The readership pertaining to this ethnography is open for interpretations by anyone. Because I am an anthropology student, and have picked up bits of information of nationalism through political science and religion courses at my university, I found this read quite palpable. By the second chapter of the text, the true ideology is declared to be one of “potent contemporary politics” (17). With that being said, the authors touch openly on the ways in which they have executed the ethnography “… without jargon that [Rolande, Georges wife] can read and enjoy” and so in doing that, the literature used that has been built upon scholarly sourcing has not taken full figure within this particular project. This leads to my next point, because ethnography often entails the “embellishment of jargon” (Cushman, Marcus, 1982) it was interesting that the authors would make a statement regarding the lack of jargon being used.
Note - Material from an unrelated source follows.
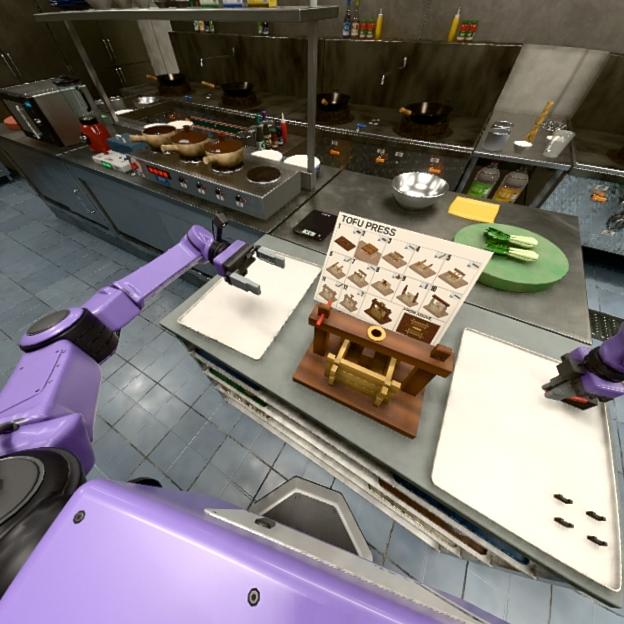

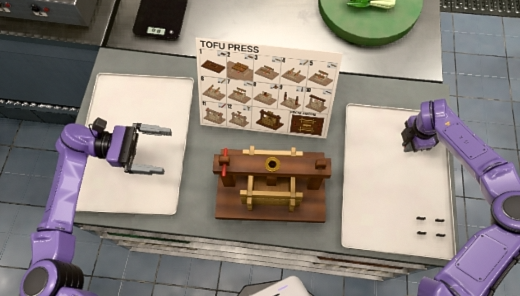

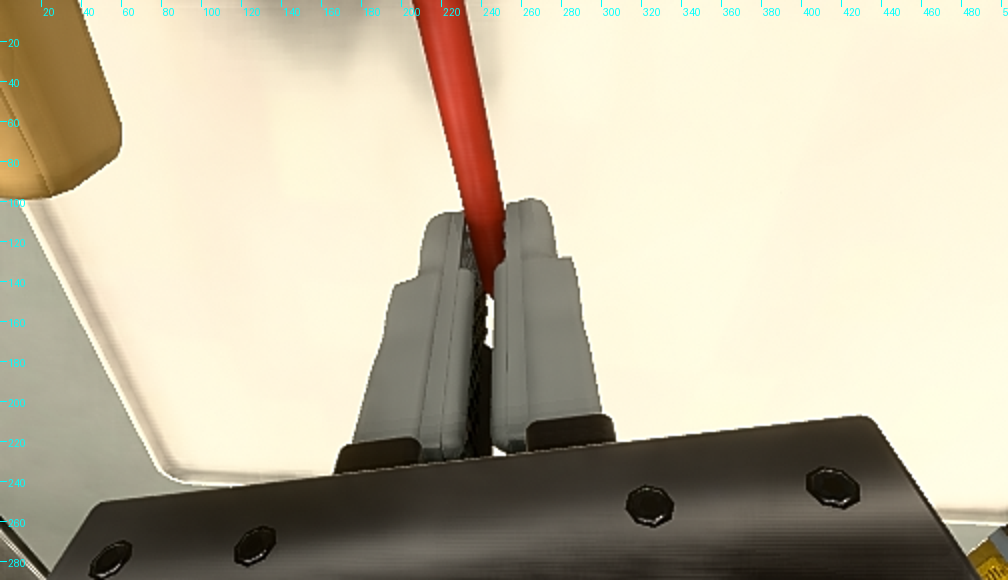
Alongside the above mentioned principle of ethnography, I would also like to draw on two more of Marcus and Cushman’s modes of Ethnographic Realism, [a] an un-intrusive presence of the ethnographer in text, and [b] the representation of a native point of view. Primarily, the presence of the ethnographer within the text is taking place, however it is because of the secondary that relieves this from being unacceptable. Georges, the ethnographer has incorporated his voice, as a Haitian, nationalist, and long distance trans migrant therefore giving an emic, or native point of view. Other ways in which a student like myself would distinguish the characteristics of an ethnography are through Willis and Trondman’s outline in Manifesto for Ethnography. It is through the intersectional approach which Nina and Georges take on a trans migrant’s experience and attend to the meanings of those within the community of trans migrants.
Word Count: 1260
Levitt, Peggy. “Georges Woke Up Laughing: Long‐Distance Nationalism and the Search for Home (Book Review).” American Journal of Sociology 108, no. 2 (2002): 486-88
Marcus, G E, and D. Cushman. “Ethnographies as Texts.” Annual Review of Anthropology 11, no. 1 (1982): 25-69.
N’zengou-Tayo, Marie-José. “Review of Georges Woke Up Laughing: Long-Distance Nationalism and the Search for Home.” Caribbean Quarterly 48, no. 2/3 (2002): 128-32.
Schiller, Nina Glick, and Fouron, Georges Eugene. Georges Woke up Laughing : Long-distance Nationalism and the Search for Home. Durham [N.C.]: Duke University Press, 2001.
Willis, Paul, and Mats Trondman. “Manifesto for “Ethnography”.” Ethnography 1, no. 1 (2000): 5-16.